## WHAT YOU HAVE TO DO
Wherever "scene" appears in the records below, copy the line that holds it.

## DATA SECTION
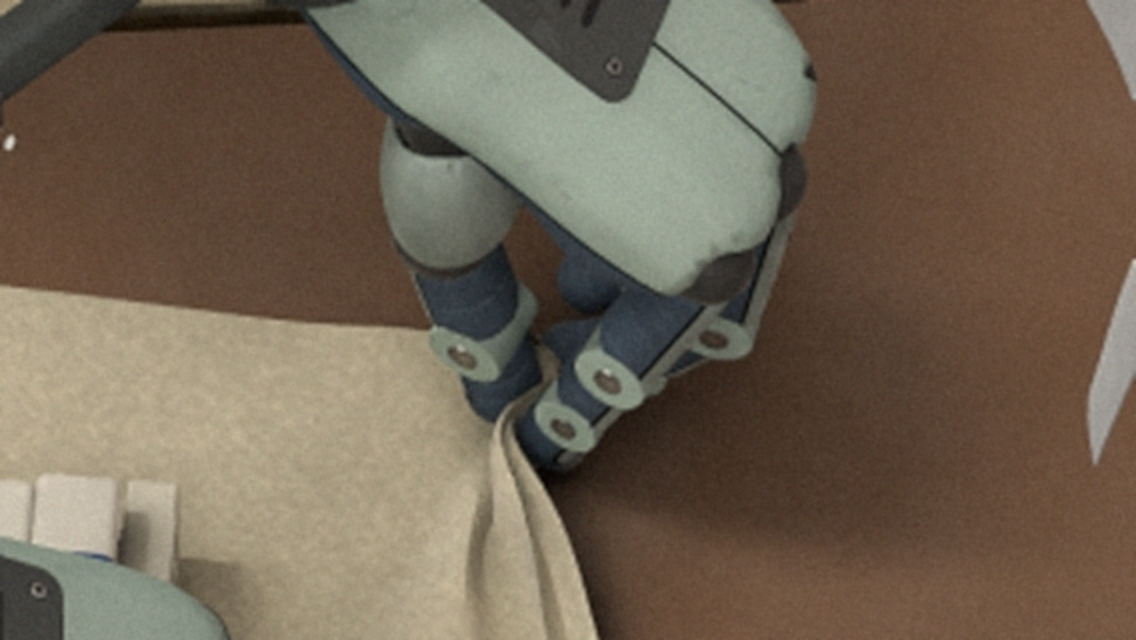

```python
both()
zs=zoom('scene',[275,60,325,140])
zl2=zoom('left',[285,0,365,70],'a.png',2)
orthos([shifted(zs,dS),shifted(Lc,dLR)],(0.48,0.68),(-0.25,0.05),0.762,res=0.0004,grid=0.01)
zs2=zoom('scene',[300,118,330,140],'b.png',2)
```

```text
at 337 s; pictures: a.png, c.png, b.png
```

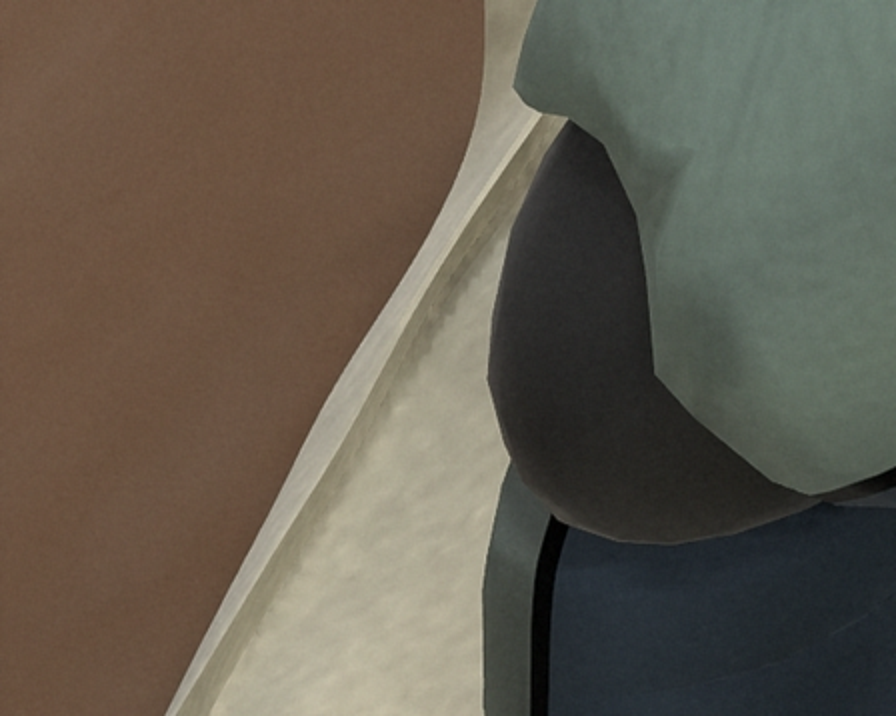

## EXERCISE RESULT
zs=zoom('scene',[275,60,325,140])
zs2=zoom('scene',[300,118,330,140],'b.png',2)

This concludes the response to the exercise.